Whats interesting to me is that the sinking of the South Korean ship, allegedly by North Korea, is being used to justify the continued Amerikan presence. This really does give more weight to the idea that it was a false flag attack, or at least willfully provoked. The attack came just as the new Japanese government attempted to get the US base out, and the accusations against the DPRK emerge just as the PM announces the US will stay. Maybe this is a coincidence, but it's certainly very conveniant to the Imperialists. If it wasn't a false flag attack, I think its very likely that Amerika and their Southern puppets deliberately provoked North Korea in order to raise tensions in the region.

Still, I doubt most Japanese would buy the 'security' excuse. Japan has a good navy in its own right.. and the idea that a foreign occupation is necessary to prevent foreign attack, well thats just ridiculous obviously.

This also has interesting implications for Japanese politics...
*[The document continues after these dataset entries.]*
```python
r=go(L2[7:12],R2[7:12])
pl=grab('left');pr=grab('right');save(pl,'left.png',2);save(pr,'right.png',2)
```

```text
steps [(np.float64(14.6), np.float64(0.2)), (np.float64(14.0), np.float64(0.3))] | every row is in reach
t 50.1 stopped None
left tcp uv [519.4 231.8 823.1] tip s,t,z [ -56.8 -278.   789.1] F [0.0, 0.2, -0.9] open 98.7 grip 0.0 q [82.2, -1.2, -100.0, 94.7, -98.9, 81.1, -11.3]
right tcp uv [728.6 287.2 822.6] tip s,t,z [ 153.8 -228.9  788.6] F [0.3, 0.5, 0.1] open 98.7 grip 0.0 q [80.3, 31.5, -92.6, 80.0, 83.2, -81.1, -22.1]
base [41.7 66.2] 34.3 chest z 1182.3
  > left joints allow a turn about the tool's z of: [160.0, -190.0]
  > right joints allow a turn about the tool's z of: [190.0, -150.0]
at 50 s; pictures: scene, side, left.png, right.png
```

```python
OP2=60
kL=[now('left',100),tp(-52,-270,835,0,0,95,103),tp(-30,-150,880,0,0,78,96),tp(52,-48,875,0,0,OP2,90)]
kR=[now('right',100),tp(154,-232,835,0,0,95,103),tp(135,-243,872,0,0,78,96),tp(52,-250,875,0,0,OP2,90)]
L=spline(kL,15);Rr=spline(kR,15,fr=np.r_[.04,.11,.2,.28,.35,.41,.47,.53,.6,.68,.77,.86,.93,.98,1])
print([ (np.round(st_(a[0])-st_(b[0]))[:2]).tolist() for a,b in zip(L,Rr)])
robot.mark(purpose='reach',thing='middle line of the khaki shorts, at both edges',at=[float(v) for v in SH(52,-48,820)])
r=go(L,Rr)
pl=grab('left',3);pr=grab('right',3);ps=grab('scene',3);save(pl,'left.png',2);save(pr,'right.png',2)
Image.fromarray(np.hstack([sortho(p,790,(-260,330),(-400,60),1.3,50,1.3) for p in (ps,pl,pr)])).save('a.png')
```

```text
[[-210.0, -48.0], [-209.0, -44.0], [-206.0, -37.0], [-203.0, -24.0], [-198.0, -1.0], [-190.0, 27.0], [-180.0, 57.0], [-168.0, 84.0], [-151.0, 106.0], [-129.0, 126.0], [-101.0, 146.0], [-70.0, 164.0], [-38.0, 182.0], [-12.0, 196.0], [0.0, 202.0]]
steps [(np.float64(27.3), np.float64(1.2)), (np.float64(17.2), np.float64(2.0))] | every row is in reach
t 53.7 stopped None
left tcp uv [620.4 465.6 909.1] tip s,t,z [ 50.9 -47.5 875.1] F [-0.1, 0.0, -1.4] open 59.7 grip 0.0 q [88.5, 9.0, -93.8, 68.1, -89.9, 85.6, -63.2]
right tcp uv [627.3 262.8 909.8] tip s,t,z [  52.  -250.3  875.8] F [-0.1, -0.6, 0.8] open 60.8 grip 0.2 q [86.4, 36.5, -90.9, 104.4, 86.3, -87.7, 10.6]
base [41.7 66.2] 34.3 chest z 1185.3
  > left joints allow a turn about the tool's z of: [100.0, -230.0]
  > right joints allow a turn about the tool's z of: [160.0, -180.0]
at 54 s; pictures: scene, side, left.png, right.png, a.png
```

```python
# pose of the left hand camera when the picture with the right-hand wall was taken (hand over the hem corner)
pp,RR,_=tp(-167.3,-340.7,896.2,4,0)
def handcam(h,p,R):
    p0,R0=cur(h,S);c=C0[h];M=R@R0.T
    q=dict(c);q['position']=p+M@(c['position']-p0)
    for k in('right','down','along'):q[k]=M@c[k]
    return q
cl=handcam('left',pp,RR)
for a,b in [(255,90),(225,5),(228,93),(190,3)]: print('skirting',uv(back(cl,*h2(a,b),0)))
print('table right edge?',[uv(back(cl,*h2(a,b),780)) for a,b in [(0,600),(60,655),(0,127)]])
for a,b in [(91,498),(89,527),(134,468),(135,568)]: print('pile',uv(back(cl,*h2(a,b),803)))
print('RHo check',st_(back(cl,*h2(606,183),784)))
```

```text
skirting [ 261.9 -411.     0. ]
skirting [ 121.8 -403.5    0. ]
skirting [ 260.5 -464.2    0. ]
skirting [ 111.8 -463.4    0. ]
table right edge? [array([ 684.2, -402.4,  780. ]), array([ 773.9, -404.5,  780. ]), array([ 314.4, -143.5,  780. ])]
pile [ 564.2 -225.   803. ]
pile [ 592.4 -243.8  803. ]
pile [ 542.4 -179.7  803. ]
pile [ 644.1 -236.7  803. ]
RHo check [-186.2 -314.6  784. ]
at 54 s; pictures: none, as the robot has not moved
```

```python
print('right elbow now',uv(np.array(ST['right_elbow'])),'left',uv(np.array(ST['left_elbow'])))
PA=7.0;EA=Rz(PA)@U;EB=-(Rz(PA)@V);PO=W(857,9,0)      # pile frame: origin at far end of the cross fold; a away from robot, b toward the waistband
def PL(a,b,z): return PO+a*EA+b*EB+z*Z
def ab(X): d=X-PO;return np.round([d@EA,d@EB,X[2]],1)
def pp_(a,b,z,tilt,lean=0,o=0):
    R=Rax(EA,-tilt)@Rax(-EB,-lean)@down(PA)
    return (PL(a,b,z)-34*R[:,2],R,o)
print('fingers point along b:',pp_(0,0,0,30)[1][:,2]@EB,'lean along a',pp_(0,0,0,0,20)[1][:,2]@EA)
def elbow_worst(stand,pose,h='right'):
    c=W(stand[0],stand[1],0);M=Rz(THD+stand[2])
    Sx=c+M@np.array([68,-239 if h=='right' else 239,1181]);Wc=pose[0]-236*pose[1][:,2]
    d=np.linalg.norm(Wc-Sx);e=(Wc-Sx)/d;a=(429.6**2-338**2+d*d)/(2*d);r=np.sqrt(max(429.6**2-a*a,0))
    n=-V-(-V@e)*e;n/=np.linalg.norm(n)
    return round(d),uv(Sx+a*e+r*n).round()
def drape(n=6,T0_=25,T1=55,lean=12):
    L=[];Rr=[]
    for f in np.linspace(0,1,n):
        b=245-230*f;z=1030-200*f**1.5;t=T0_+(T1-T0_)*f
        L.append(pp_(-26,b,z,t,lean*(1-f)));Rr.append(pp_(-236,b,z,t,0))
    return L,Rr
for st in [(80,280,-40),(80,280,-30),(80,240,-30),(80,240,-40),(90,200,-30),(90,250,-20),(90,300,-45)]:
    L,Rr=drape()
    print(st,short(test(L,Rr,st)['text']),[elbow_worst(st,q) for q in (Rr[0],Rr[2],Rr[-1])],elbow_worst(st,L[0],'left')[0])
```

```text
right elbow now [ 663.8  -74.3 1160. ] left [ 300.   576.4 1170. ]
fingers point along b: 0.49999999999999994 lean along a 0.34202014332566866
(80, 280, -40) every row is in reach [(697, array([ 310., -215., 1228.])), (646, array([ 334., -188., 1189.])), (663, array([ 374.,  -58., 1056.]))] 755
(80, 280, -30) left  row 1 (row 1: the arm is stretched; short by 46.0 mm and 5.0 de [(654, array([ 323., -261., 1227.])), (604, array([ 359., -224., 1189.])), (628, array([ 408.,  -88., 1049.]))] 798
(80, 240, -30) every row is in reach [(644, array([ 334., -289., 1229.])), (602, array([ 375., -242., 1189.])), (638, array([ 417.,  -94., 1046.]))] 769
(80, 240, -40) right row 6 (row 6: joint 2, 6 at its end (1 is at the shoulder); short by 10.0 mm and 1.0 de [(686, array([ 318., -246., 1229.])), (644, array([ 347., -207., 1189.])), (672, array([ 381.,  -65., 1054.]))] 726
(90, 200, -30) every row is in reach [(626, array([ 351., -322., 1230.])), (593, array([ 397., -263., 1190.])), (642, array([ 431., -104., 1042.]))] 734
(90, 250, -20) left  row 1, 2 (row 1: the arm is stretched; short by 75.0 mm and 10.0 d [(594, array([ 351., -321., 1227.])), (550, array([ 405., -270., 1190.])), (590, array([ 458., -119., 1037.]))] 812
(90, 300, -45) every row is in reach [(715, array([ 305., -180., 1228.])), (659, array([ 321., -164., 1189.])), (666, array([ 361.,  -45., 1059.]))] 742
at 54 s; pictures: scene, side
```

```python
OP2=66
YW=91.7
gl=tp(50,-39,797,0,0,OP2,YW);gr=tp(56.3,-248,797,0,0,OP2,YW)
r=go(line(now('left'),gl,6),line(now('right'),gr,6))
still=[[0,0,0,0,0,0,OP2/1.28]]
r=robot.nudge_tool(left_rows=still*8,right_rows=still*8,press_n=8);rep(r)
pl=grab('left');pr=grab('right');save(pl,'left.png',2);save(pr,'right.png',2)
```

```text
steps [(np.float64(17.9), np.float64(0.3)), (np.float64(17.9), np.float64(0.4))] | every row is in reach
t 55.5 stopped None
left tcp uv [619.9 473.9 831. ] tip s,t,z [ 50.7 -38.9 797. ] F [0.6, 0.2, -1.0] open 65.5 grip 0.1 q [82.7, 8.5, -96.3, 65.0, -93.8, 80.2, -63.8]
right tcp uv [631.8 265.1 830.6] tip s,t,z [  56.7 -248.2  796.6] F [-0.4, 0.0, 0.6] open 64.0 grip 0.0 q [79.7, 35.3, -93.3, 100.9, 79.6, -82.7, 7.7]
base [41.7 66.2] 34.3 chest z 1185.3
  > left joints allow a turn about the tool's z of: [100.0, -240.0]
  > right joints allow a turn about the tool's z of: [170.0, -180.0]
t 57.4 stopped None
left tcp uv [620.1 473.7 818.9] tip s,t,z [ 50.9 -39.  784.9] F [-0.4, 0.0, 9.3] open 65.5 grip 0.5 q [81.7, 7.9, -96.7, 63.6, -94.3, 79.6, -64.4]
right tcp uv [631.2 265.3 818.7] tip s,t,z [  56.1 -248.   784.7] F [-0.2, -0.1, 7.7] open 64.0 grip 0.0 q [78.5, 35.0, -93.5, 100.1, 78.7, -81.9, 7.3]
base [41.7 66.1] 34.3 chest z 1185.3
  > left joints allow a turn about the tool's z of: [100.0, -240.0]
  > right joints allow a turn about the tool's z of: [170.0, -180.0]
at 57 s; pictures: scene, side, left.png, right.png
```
Japanese prime minister accepts Marine Corps air base in Okinawa

Sunday, May 23, 2010; 6:50 AM


BEIJING -- Japanese Prime Minister Yukio announced Sunday that his country would abide by a 14-year-old agreement with the United States to move a Marine Corps air base in Okinawa in a significant breakthrough on an issue that has bedeviled the two allies and worried many other Asian countries since he took office eight months ago.
Hatoyama's decision comes as tension has increased in northeast Asia between Japan (http://www.washingtonpost.com/wp-srv/world/countries/japan.html?nav=el) and China (http://www.washingtonpost.com/wp-srv/world/countries/china.html?nav=el) and also on the Korean peninsula following a report by South Korea (http://www.washingtonpost.com/wp-srv/world/countries/korea.html?nav=el) that implicated North Korea (http://www.washingtonpost.com/wp-srv/world/countries/korea.html?nav=el) for the deadly torpedoing of a South Korean warship on March 26.
U.S. officials and analysts cited the heightened security threats to Japan as an important factor in pushing Hatoyama to break one of his signature campaign promises to move the Futenma air base off Okinawa -- and even out of Japan.
Apologizing to the people of Okinawa, Hatoyama on Sunday announced he was generally accepting a plan worked out between Japan and the United States in 1996. U.S. officials welcomed the news cautiously, pointing out that the agreement was made 14 years ago and has yet to be carried out.
"The relocation of Futenma will have to stay in Okinawa," Hatoyama said in a meeting with Okinawa Gov. Hirokazu Nakaima. "I apologize from the bottom of my heart for the confusion that I have caused the people of Okinawa in not being able to keep my promise."
Hatoyama's party, the Democratic Party of Japan, took power in August as only the second opposition to win a national election in Japan in 50 years. Hatoyama ran on a platform calling for a more equal relationship with the United States. To drive home his point, he froze the $26 billion base relocation plan, which would have seen 8,000 Marines move from Okinawa to Guam and Futenma relocated from the center of a city of 80,000 to Henoko, an isolated town on Okinawa's eastern coast.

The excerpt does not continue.